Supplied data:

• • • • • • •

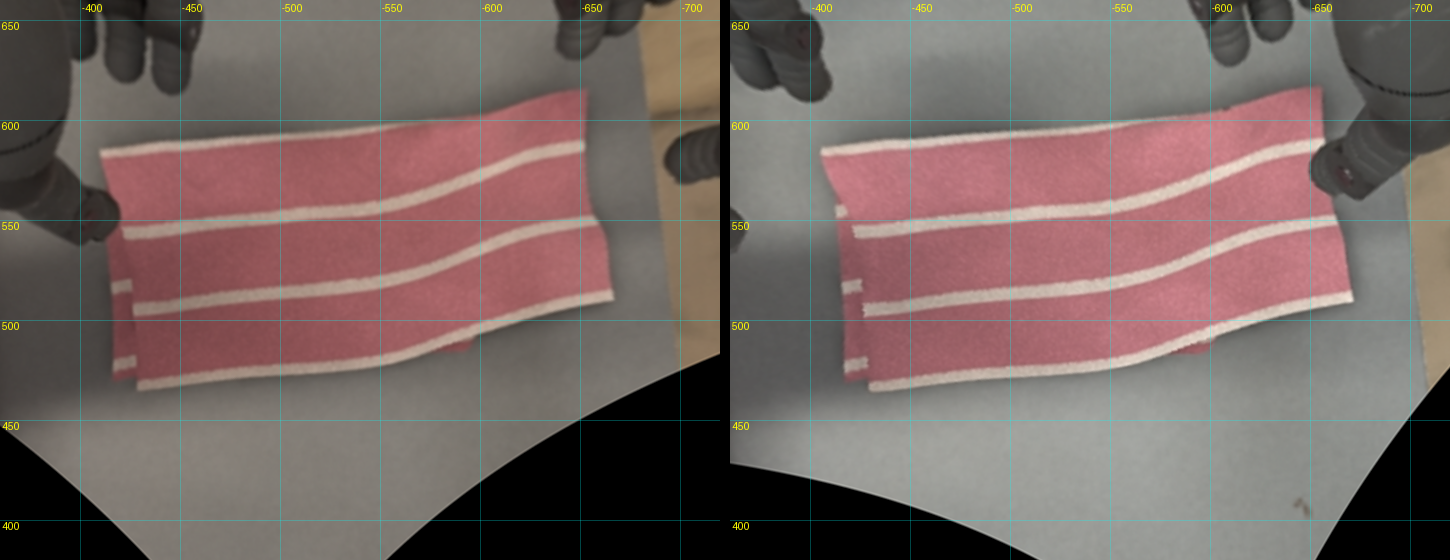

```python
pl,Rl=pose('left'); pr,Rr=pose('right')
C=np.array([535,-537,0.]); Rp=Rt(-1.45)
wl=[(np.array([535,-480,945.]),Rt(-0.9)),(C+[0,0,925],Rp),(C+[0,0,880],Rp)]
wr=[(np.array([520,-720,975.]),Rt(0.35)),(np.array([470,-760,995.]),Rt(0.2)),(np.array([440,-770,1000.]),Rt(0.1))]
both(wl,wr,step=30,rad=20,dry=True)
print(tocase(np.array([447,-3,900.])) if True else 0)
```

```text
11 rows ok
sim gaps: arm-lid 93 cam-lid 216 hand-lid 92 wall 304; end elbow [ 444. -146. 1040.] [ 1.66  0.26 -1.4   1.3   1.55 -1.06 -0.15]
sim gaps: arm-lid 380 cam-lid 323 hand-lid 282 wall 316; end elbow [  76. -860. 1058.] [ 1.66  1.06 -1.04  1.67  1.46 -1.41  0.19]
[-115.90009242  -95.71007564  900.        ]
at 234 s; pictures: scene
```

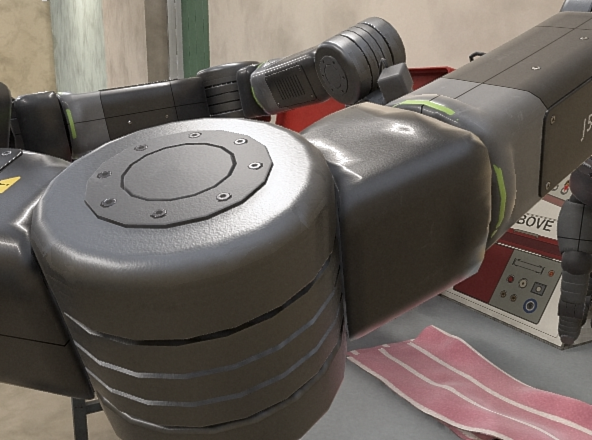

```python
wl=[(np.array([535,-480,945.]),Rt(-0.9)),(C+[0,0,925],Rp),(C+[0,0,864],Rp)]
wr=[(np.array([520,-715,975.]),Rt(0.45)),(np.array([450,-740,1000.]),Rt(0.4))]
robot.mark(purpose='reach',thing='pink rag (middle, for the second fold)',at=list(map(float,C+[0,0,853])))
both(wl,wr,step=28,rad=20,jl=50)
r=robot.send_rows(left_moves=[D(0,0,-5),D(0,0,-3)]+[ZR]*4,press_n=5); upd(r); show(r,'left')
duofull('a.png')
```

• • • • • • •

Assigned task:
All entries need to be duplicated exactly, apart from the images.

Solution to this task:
```python
pl,Rl=pose('left'); pr,Rr=pose('right')
C=np.array([535,-537,0.]); Rp=Rt(-1.45)
wl=[(np.array([535,-480,945.]),Rt(-0.9)),(C+[0,0,925],Rp),(C+[0,0,880],Rp)]
wr=[(np.array([520,-720,975.]),Rt(0.35)),(np.array([470,-760,995.]),Rt(0.2)),(np.array([440,-770,1000.]),Rt(0.1))]
both(wl,wr,step=30,rad=20,dry=True)
print(tocase(np.array([447,-3,900.])) if True else 0)
```

```text
11 rows ok
sim gaps: arm-lid 93 cam-lid 216 hand-lid 92 wall 304; end elbow [ 444. -146. 1040.] [ 1.66  0.26 -1.4   1.3   1.55 -1.06 -0.15]
sim gaps: arm-lid 380 cam-lid 323 hand-lid 282 wall 316; end elbow [  76. -860. 1058.] [ 1.66  1.06 -1.04  1.67  1.46 -1.41  0.19]
[-115.90009242  -95.71007564  900.        ]
at 234 s; pictures: scene
```


```python
wl=[(np.array([535,-480,945.]),Rt(-0.9)),(C+[0,0,925],Rp),(C+[0,0,864],Rp)]
wr=[(np.array([520,-715,975.]),Rt(0.45)),(np.array([450,-740,1000.]),Rt(0.4))]
robot.mark(purpose='reach',thing='pink rag (middle, for the second fold)',at=list(map(float,C+[0,0,853])))
both(wl,wr,step=28,rad=20,jl=50)
r=robot.send_rows(left_moves=[D(0,0,-5),D(0,0,-3)]+[ZR]*4,press_n=5); upd(r); show(r,'left')
duofull('a.png')
```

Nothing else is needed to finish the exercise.